Philippines return to pre-pandemic level seen by mid-year

Lawrence Agcaoili - The Philippine Star
Philippines return to pre-pandemic level seen by mid-year
Thick smog envelopes the cityscape of Metro Manila as seen from Antipolo, Rizal on January 1, 2022 before dawn as a result of the fireworks used during the festive New Year celebration.
Miguel De Guzman, file

MANILA, Philippines — Domestic economic activity is projected to return to pre-pandemic level by the middle of this year after a stronger-than-expected first quarter gross domestic product (GDP) growth of 8.3 percent, according to the Bangko Sentral ng Pilipinas.
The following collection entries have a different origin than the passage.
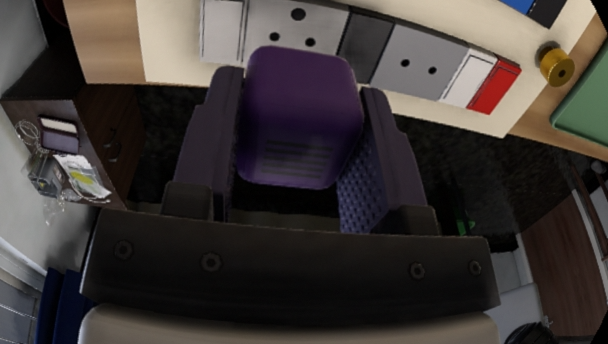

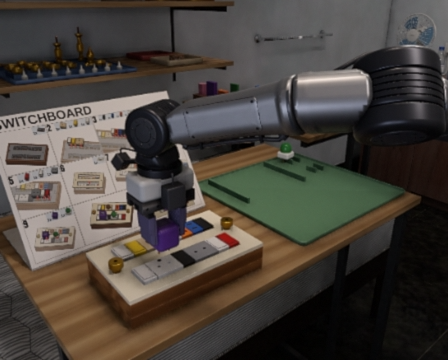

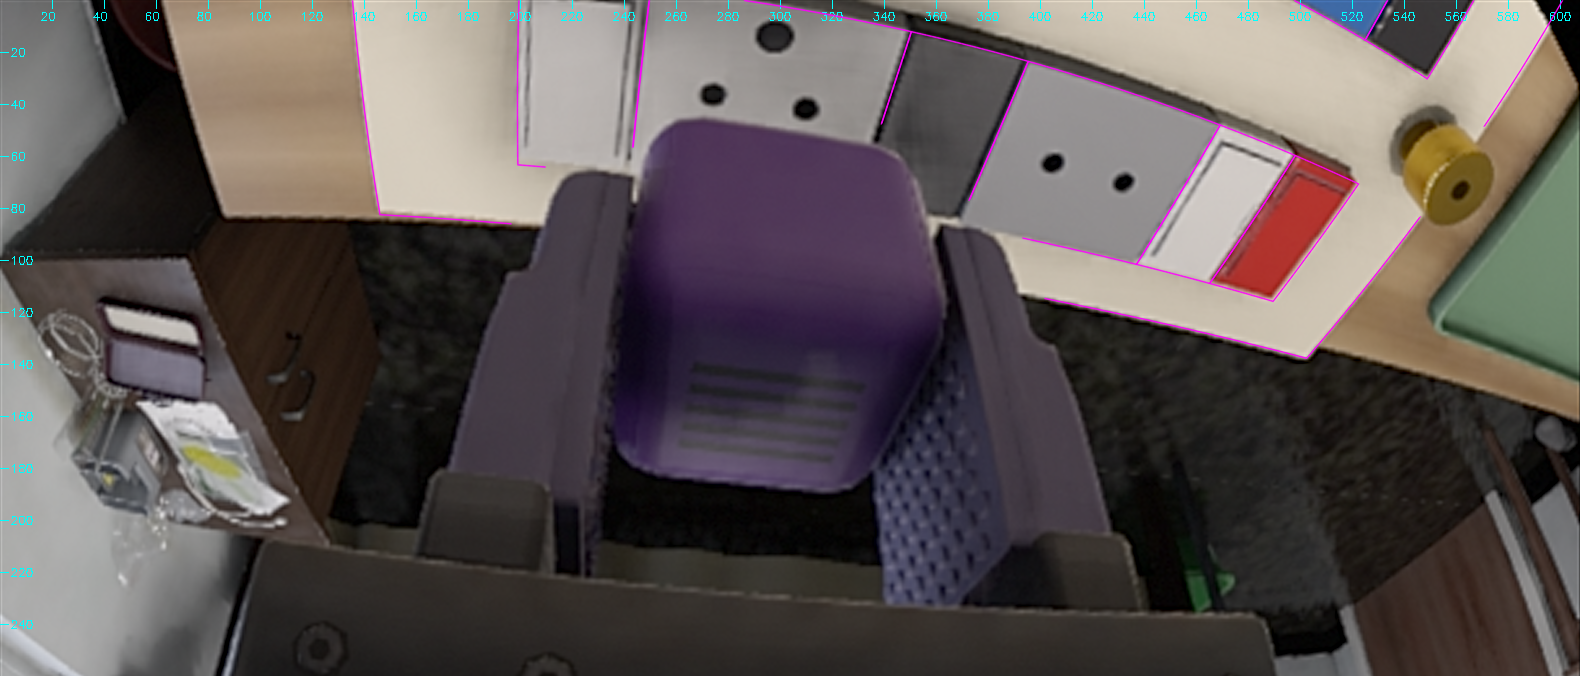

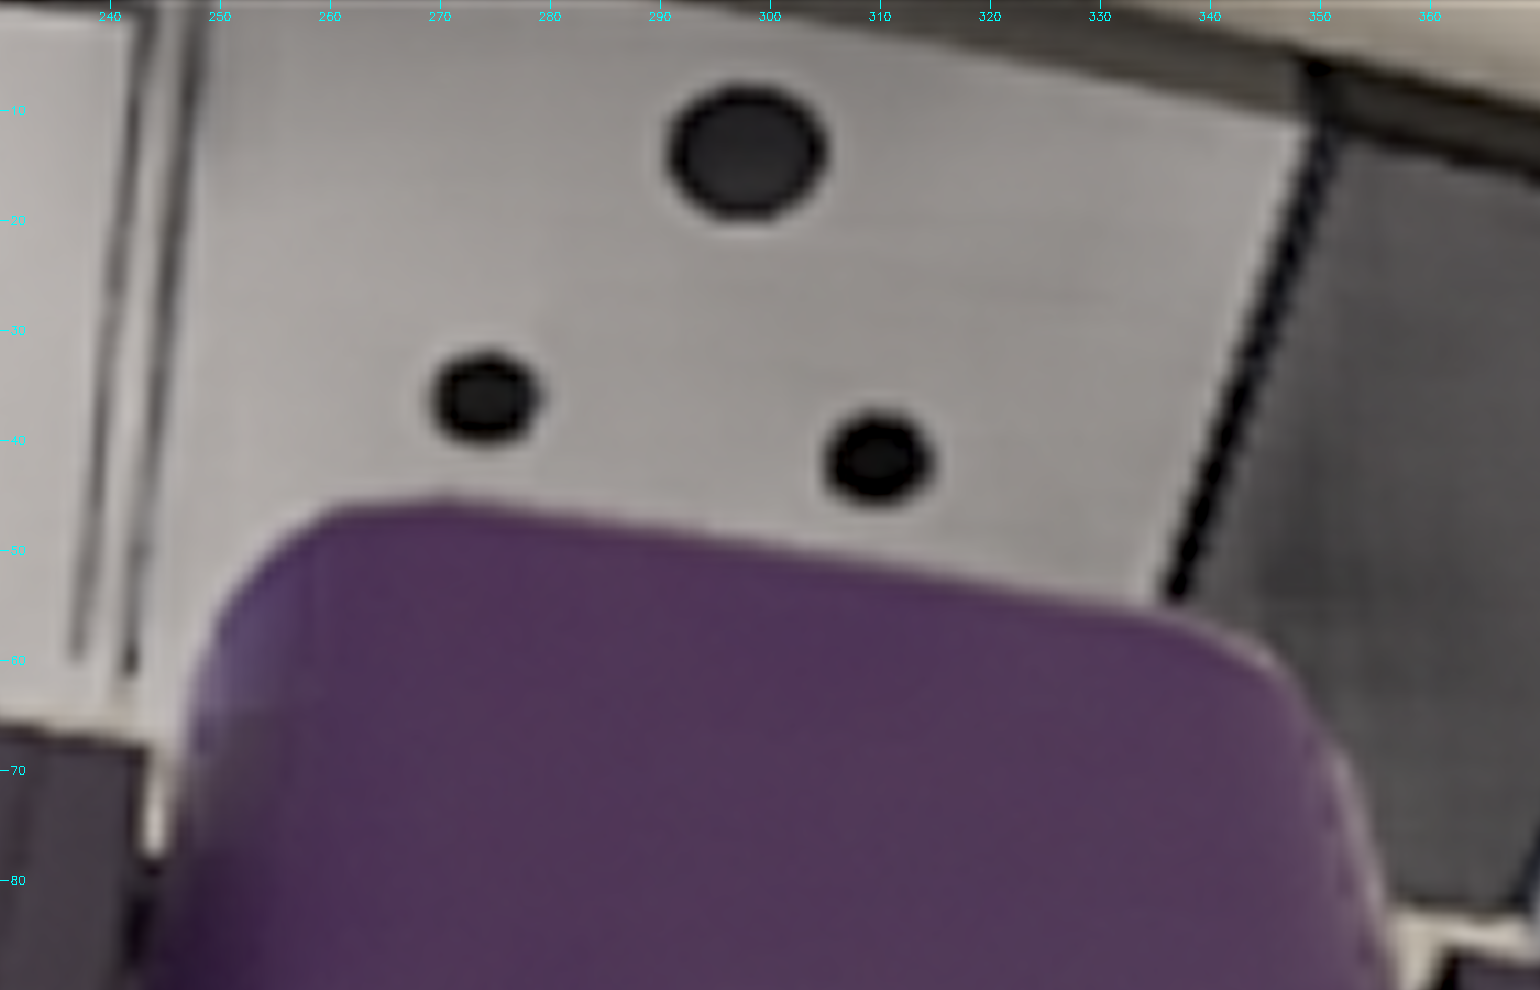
BSP managing director Zeno Ronald Abenoja said the strong growth in the first quarter is likely to be sustained with the further reopening of the economy from strict COVID quarantine and lockdown protocols.

“Domestic growth has seemed to remain robust in the succeeding quarters in view of the implementation of reforms to boost investment and credit activities, as well as the looser mobility restrictions amid continued widespread deployment of vaccines and booster shots,” Abenoja said.

He said the eventual reopening of the global economy as restrictions continue to ease and the labor market conditions improving further are seen to bolster domestic recovery through increased exports and remittances.

The Philippines emerged from the pandemic-induced recession that stretched through five quarters, with a GDP expansion of 5.7 percent last year, reversing the 9.6 percent contraction recorded in 2020.

The Cabinet-level Development Budget Coordination Committee (DBCC) is looking at a faster GDP growth of between seven and nine percent for this year before stabilizing at a six to seven percent range over the next few years.

Abenoja said the country’s output gap – the actual economic output during the COVID crisis versus the maximum pre-pandemic potential – closed in the first quarter.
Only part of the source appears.